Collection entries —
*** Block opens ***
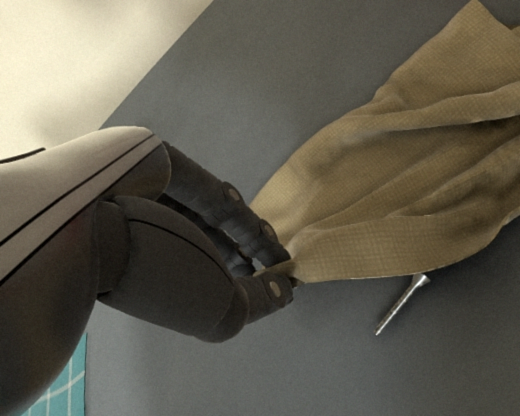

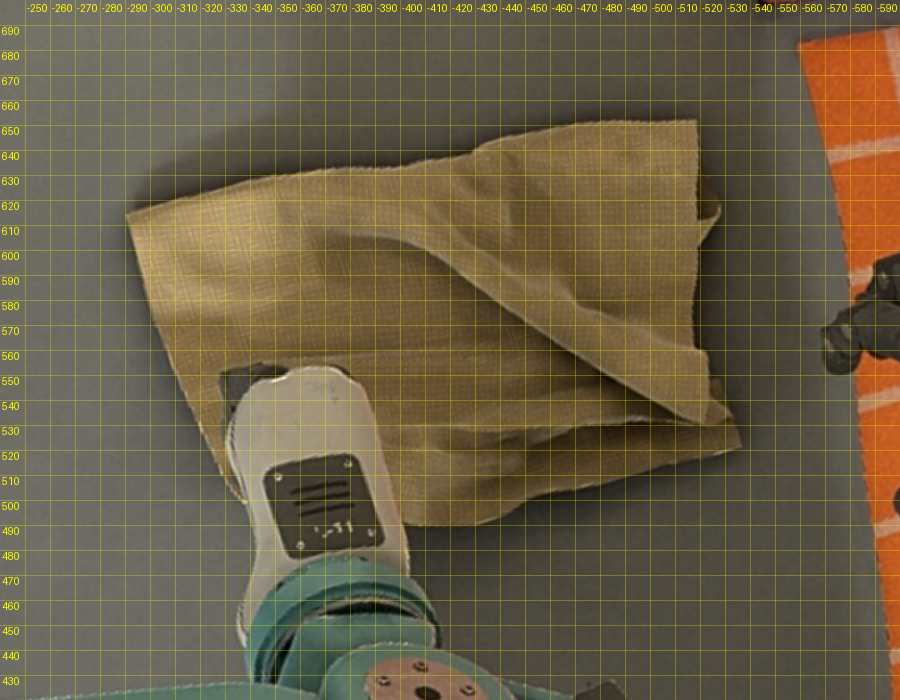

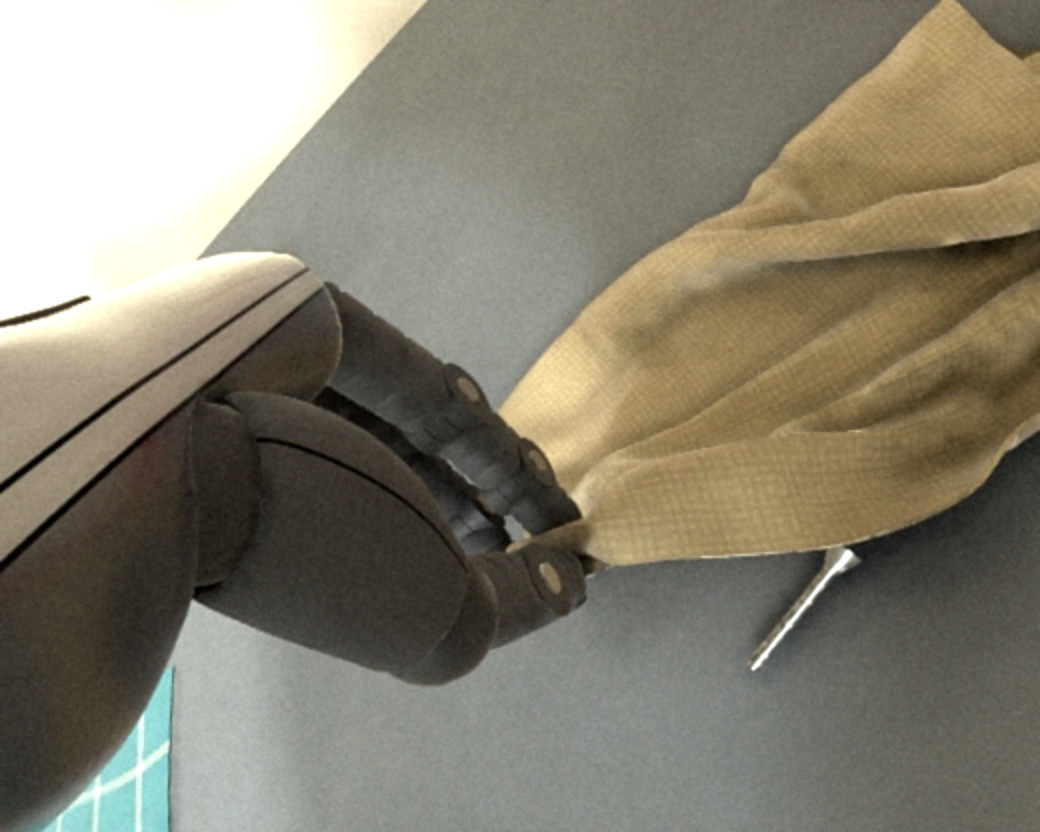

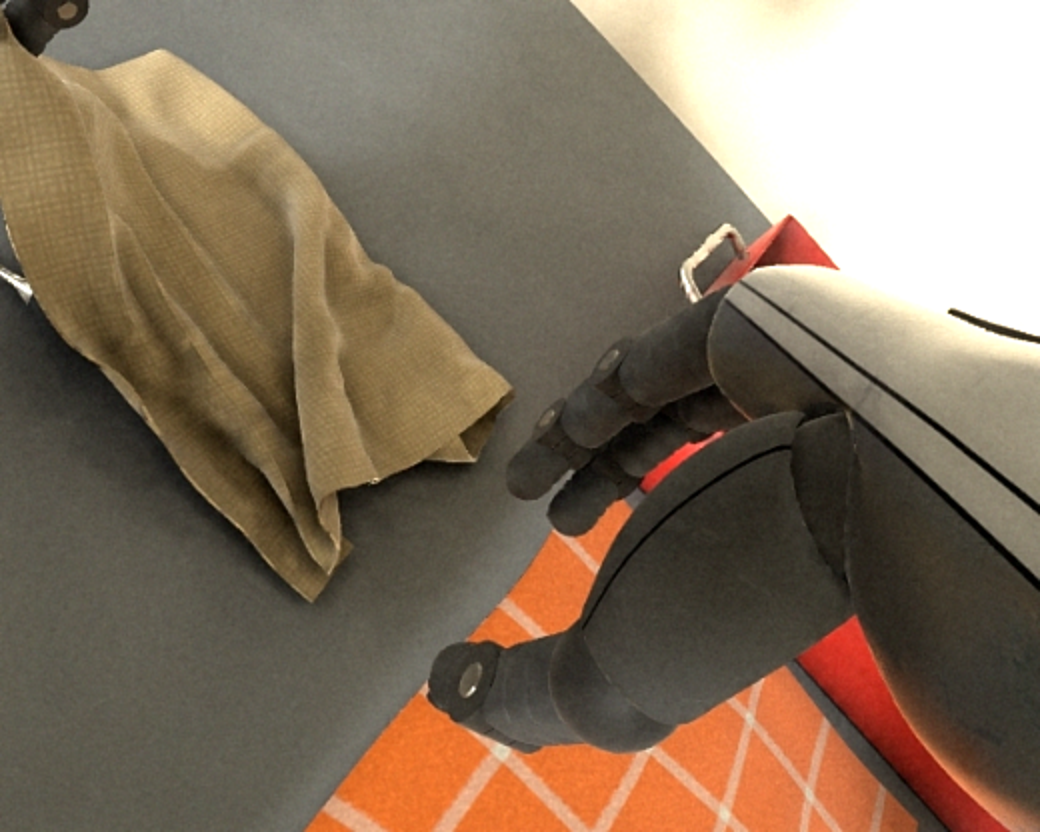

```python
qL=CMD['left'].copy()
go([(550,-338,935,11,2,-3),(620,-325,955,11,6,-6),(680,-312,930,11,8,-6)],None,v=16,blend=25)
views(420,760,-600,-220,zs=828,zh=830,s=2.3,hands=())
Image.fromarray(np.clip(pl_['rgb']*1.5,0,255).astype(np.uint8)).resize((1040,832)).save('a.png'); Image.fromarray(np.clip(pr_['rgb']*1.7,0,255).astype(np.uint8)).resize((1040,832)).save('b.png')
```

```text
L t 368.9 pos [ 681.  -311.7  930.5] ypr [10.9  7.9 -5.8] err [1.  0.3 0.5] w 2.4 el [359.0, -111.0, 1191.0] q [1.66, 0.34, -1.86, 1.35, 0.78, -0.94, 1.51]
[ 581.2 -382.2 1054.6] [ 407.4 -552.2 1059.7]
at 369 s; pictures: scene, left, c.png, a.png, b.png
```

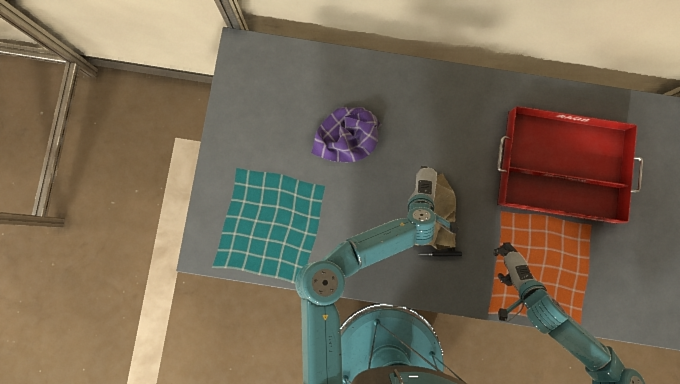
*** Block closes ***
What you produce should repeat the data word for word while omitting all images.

```python
qL=CMD['left'].copy()
go([(550,-338,935,11,2,-3),(620,-325,955,11,6,-6),(680,-312,930,11,8,-6)],None,v=16,blend=25)
views(420,760,-600,-220,zs=828,zh=830,s=2.3,hands=())
Image.fromarray(np.clip(pl_['rgb']*1.5,0,255).astype(np.uint8)).resize((1040,832)).save('a.png'); Image.fromarray(np.clip(pr_['rgb']*1.7,0,255).astype(np.uint8)).resize((1040,832)).save('b.png')
```

```text
L t 368.9 pos [ 681.  -311.7  930.5] ypr [10.9  7.9 -5.8] err [1.  0.3 0.5] w 2.4 el [359.0, -111.0, 1191.0] q [1.66, 0.34, -1.86, 1.35, 0.78, -0.94, 1.51]
[ 581.2 -382.2 1054.6] [ 407.4 -552.2 1059.7]
at 369 s; pictures: scene, left, c.png, a.png, b.png
```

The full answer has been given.